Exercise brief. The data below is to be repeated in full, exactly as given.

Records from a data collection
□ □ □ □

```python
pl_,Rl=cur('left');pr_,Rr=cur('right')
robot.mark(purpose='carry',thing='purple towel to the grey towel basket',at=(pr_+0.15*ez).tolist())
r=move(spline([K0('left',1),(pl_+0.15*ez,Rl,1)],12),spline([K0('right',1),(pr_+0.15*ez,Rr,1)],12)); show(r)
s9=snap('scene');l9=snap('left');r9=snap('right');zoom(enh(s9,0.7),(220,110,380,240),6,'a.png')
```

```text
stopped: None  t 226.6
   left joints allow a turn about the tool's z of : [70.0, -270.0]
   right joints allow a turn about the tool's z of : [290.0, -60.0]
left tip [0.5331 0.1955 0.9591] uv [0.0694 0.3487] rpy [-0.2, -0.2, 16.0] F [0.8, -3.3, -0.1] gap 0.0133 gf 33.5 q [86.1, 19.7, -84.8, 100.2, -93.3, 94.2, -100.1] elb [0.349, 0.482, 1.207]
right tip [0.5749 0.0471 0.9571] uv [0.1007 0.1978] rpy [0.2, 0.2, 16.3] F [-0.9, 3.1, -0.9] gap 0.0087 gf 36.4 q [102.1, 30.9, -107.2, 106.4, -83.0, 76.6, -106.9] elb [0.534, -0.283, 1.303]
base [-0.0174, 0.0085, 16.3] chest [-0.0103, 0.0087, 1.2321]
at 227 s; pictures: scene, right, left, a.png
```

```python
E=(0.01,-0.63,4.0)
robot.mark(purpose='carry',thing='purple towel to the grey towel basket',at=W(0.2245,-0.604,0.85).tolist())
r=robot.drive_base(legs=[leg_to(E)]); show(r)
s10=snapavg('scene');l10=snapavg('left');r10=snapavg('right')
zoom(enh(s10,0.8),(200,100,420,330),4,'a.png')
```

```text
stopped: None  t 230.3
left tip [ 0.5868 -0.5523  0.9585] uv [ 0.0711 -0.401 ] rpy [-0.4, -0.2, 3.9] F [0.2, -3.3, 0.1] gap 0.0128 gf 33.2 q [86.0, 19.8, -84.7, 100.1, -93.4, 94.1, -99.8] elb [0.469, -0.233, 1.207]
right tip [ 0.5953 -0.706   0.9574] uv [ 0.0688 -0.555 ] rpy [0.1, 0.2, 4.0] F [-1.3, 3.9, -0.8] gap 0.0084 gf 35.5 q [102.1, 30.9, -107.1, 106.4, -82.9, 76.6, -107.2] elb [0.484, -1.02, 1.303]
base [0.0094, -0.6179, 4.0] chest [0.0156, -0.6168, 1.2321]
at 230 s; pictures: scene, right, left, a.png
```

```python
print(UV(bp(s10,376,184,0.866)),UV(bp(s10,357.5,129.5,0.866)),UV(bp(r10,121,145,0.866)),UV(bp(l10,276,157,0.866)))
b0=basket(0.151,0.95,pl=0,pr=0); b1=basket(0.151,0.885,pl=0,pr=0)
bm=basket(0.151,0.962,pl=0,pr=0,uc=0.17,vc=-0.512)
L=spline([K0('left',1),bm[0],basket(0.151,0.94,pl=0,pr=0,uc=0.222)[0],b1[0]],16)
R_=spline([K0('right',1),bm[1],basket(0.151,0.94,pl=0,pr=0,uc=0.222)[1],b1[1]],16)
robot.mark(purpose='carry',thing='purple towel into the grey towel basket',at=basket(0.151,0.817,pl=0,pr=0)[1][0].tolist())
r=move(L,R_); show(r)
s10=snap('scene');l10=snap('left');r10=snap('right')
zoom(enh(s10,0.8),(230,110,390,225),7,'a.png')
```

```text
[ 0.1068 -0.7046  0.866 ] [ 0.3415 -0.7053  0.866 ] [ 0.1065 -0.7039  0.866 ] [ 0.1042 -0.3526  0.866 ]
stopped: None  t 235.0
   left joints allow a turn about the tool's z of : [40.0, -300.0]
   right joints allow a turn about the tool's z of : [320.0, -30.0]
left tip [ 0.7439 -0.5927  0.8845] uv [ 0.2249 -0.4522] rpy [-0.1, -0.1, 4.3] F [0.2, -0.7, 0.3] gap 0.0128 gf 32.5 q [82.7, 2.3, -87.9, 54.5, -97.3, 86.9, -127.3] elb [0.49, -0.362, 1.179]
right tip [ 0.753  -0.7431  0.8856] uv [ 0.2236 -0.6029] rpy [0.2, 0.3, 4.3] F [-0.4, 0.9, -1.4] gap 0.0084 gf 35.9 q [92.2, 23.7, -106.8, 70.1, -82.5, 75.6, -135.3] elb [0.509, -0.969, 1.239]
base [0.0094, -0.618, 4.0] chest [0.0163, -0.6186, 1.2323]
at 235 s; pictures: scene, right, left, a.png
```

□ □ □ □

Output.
```python
pl_,Rl=cur('left');pr_,Rr=cur('right')
robot.mark(purpose='carry',thing='purple towel to the grey towel basket',at=(pr_+0.15*ez).tolist())
r=move(spline([K0('left',1),(pl_+0.15*ez,Rl,1)],12),spline([K0('right',1),(pr_+0.15*ez,Rr,1)],12)); show(r)
s9=snap('scene');l9=snap('left');r9=snap('right');zoom(enh(s9,0.7),(220,110,380,240),6,'a.png')
```

```text
stopped: None  t 226.6
   left joints allow a turn about the tool's z of : [70.0, -270.0]
   right joints allow a turn about the tool's z of : [290.0, -60.0]
left tip [0.5331 0.1955 0.9591] uv [0.0694 0.3487] rpy [-0.2, -0.2, 16.0] F [0.8, -3.3, -0.1] gap 0.0133 gf 33.5 q [86.1, 19.7, -84.8, 100.2, -93.3, 94.2, -100.1] elb [0.349, 0.482, 1.207]
right tip [0.5749 0.0471 0.9571] uv [0.1007 0.1978] rpy [0.2, 0.2, 16.3] F [-0.9, 3.1, -0.9] gap 0.0087 gf 36.4 q [102.1, 30.9, -107.2, 106.4, -83.0, 76.6, -106.9] elb [0.534, -0.283, 1.303]
base [-0.0174, 0.0085, 16.3] chest [-0.0103, 0.0087, 1.2321]
at 227 s; pictures: scene, right, left, a.png
```

```python
E=(0.01,-0.63,4.0)
robot.mark(purpose='carry',thing='purple towel to the grey towel basket',at=W(0.2245,-0.604,0.85).tolist())
r=robot.drive_base(legs=[leg_to(E)]); show(r)
s10=snapavg('scene');l10=snapavg('left');r10=snapavg('right')
zoom(enh(s10,0.8),(200,100,420,330),4,'a.png')
```

```text
stopped: None  t 230.3
left tip [ 0.5868 -0.5523  0.9585] uv [ 0.0711 -0.401 ] rpy [-0.4, -0.2, 3.9] F [0.2, -3.3, 0.1] gap 0.0128 gf 33.2 q [86.0, 19.8, -84.7, 100.1, -93.4, 94.1, -99.8] elb [0.469, -0.233, 1.207]
right tip [ 0.5953 -0.706   0.9574] uv [ 0.0688 -0.555 ] rpy [0.1, 0.2, 4.0] F [-1.3, 3.9, -0.8] gap 0.0084 gf 35.5 q [102.1, 30.9, -107.1, 106.4, -82.9, 76.6, -107.2] elb [0.484, -1.02, 1.303]
base [0.0094, -0.6179, 4.0] chest [0.0156, -0.6168, 1.2321]
at 230 s; pictures: scene, right, left, a.png
```

```python
print(UV(bp(s10,376,184,0.866)),UV(bp(s10,357.5,129.5,0.866)),UV(bp(r10,121,145,0.866)),UV(bp(l10,276,157,0.866)))
b0=basket(0.151,0.95,pl=0,pr=0); b1=basket(0.151,0.885,pl=0,pr=0)
bm=basket(0.151,0.962,pl=0,pr=0,uc=0.17,vc=-0.512)
L=spline([K0('left',1),bm[0],basket(0.151,0.94,pl=0,pr=0,uc=0.222)[0],b1[0]],16)
R_=spline([K0('right',1),bm[1],basket(0.151,0.94,pl=0,pr=0,uc=0.222)[1],b1[1]],16)
robot.mark(purpose='carry',thing='purple towel into the grey towel basket',at=basket(0.151,0.817,pl=0,pr=0)[1][0].tolist())
r=move(L,R_); show(r)
s10=snap('scene');l10=snap('left');r10=snap('right')
zoom(enh(s10,0.8),(230,110,390,225),7,'a.png')
```

```text
[ 0.1068 -0.7046  0.866 ] [ 0.3415 -0.7053  0.866 ] [ 0.1065 -0.7039  0.866 ] [ 0.1042 -0.3526  0.866 ]
stopped: None  t 235.0
   left joints allow a turn about the tool's z of : [40.0, -300.0]
   right joints allow a turn about the tool's z of : [320.0, -30.0]
left tip [ 0.7439 -0.5927  0.8845] uv [ 0.2249 -0.4522] rpy [-0.1, -0.1, 4.3] F [0.2, -0.7, 0.3] gap 0.0128 gf 32.5 q [82.7, 2.3, -87.9, 54.5, -97.3, 86.9, -127.3] elb [0.49, -0.362, 1.179]
right tip [ 0.753  -0.7431  0.8856] uv [ 0.2236 -0.6029] rpy [0.2, 0.3, 4.3] F [-0.4, 0.9, -1.4] gap 0.0084 gf 35.9 q [92.2, 23.7, -106.8, 70.1, -82.5, 75.6, -135.3] elb [0.509, -0.969, 1.239]
base [0.0094, -0.618, 4.0] chest [0.0163, -0.6186, 1.2323]
at 235 s; pictures: scene, right, left, a.png
```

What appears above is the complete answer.